Hi,

On Tue, Nov 04, 2014 at 08:15:32AM -0500, Jason Grout wrote:
> 
> I agree with both of you.  Given that a significant part of this
> article dwelt on the closed-source bug-reporting frustration, it
> might be even more interesting if the user was taken through an
> actual bug found in Sage, and the bug-reporting and bug-fixing
> process was described, emphasizing the open approach and the role
> the authors could play. 

May i witness that claiming "Sage has bugs" in an oral presentation
about Sage usually has a good impact. Not hiding problems is an
important feature of free software and it is important to advocate it.

Four years ago, i was asked to present Sage during a workshop about
analytic combinatorics. This community really feels locked with Maple
(on which their historical code depends) since most bug they report are
not fixed (and they can not fix themselves).

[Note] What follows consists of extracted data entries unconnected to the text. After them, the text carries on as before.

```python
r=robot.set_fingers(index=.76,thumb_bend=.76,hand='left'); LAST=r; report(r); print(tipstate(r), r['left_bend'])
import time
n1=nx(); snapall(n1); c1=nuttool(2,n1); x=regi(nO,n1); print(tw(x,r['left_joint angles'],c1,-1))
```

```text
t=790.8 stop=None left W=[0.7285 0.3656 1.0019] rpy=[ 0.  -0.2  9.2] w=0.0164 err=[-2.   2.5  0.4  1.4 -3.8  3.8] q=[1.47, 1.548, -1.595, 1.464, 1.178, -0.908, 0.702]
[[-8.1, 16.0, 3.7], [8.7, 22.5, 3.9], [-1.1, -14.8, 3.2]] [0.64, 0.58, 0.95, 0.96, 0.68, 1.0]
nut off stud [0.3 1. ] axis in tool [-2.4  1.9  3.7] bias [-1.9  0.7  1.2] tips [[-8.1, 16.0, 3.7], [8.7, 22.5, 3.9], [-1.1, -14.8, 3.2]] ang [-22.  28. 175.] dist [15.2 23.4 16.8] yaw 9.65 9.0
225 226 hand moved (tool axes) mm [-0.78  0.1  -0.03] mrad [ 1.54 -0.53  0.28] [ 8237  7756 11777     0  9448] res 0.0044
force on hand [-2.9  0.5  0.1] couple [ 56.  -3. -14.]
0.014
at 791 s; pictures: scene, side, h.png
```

I wanted to show the
resolution of a problem i had for my own research
http://trac.sagemath.org/ticket/10063 but during the presentation i
wanted to show a simple integral, so i picked a random one which turned
out to be clearly false http://trac.sagemath.org/ticket/10923 this was
somehow even greater since now when i meet someone from there, i can
show how it has been fixed (especially in this case it was about
discussing with upstream, thanks to kcrisman). They are still
Maple-addict but we are working on that ;)

More recently, i gave a talk about Sage in a lab where some people are
working on braid groups. In the train, i was preparing a slide about
that and fell into the bug which is now
http://trac.sagemath.org/ticket/16059 Instead of avoiding it, i showed
how the Cayley graph was looking like a tree, and discussed about bug
reporting. Now the bug is fixed and it is clear that i will introduce my
forthcoming seminar (not about Sage) there by showing the progress made
on this (as well as the remaining problem about general groups defined
with relations that still have inconsistent hash functions).

So, do not fear with improvising computations during demos, the blue
screen of death is a good way to ask for help in the assembly, speak
about free software, and so on, we are not just selling a product.